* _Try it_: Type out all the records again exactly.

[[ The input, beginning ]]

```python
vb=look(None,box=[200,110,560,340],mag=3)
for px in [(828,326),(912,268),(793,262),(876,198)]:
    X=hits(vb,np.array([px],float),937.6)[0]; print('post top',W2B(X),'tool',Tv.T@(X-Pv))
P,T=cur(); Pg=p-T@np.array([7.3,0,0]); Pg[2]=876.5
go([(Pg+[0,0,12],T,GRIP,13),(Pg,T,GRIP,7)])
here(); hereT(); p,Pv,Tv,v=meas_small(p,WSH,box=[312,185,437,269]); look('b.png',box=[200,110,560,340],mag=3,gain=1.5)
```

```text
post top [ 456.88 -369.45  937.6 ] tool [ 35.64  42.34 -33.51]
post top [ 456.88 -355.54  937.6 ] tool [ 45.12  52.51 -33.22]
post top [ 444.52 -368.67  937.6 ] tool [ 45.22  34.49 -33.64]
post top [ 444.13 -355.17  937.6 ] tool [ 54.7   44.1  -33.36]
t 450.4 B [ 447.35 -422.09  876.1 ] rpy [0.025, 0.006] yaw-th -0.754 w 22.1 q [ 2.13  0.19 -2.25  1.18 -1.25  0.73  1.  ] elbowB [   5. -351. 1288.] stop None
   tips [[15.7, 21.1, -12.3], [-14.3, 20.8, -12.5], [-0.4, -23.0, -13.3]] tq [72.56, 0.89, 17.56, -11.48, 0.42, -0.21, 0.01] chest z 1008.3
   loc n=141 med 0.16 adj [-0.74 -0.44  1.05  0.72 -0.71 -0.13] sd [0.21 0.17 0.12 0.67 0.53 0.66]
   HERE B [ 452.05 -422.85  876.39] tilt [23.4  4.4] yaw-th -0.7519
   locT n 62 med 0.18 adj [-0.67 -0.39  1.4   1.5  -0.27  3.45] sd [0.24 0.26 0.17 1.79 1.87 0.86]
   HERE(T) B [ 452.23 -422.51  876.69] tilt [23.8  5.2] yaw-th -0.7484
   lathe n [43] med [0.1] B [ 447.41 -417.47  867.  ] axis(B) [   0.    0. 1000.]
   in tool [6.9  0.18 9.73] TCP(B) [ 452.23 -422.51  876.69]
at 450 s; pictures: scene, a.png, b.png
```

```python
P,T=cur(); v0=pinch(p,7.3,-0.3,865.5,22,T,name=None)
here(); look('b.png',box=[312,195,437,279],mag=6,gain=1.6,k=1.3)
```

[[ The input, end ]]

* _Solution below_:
```python
vb=look(None,box=[200,110,560,340],mag=3)
for px in [(828,326),(912,268),(793,262),(876,198)]:
    X=hits(vb,np.array([px],float),937.6)[0]; print('post top',W2B(X),'tool',Tv.T@(X-Pv))
P,T=cur(); Pg=p-T@np.array([7.3,0,0]); Pg[2]=876.5
go([(Pg+[0,0,12],T,GRIP,13),(Pg,T,GRIP,7)])
here(); hereT(); p,Pv,Tv,v=meas_small(p,WSH,box=[312,185,437,269]); look('b.png',box=[200,110,560,340],mag=3,gain=1.5)
```

```text
post top [ 456.88 -369.45  937.6 ] tool [ 35.64  42.34 -33.51]
post top [ 456.88 -355.54  937.6 ] tool [ 45.12  52.51 -33.22]
post top [ 444.52 -368.67  937.6 ] tool [ 45.22  34.49 -33.64]
post top [ 444.13 -355.17  937.6 ] tool [ 54.7   44.1  -33.36]
t 450.4 B [ 447.35 -422.09  876.1 ] rpy [0.025, 0.006] yaw-th -0.754 w 22.1 q [ 2.13  0.19 -2.25  1.18 -1.25  0.73  1.  ] elbowB [   5. -351. 1288.] stop None
   tips [[15.7, 21.1, -12.3], [-14.3, 20.8, -12.5], [-0.4, -23.0, -13.3]] tq [72.56, 0.89, 17.56, -11.48, 0.42, -0.21, 0.01] chest z 1008.3
   loc n=141 med 0.16 adj [-0.74 -0.44  1.05  0.72 -0.71 -0.13] sd [0.21 0.17 0.12 0.67 0.53 0.66]
   HERE B [ 452.05 -422.85  876.39] tilt [23.4  4.4] yaw-th -0.7519
   locT n 62 med 0.18 adj [-0.67 -0.39  1.4   1.5  -0.27  3.45] sd [0.24 0.26 0.17 1.79 1.87 0.86]
   HERE(T) B [ 452.23 -422.51  876.69] tilt [23.8  5.2] yaw-th -0.7484
   lathe n [43] med [0.1] B [ 447.41 -417.47  867.  ] axis(B) [   0.    0. 1000.]
   in tool [6.9  0.18 9.73] TCP(B) [ 452.23 -422.51  876.69]
at 450 s; pictures: scene, a.png, b.png
```

```python
P,T=cur(); v0=pinch(p,7.3,-0.3,865.5,22,T,name=None)
here(); look('b.png',box=[312,195,437,279],mag=6,gain=1.6,k=1.3)
```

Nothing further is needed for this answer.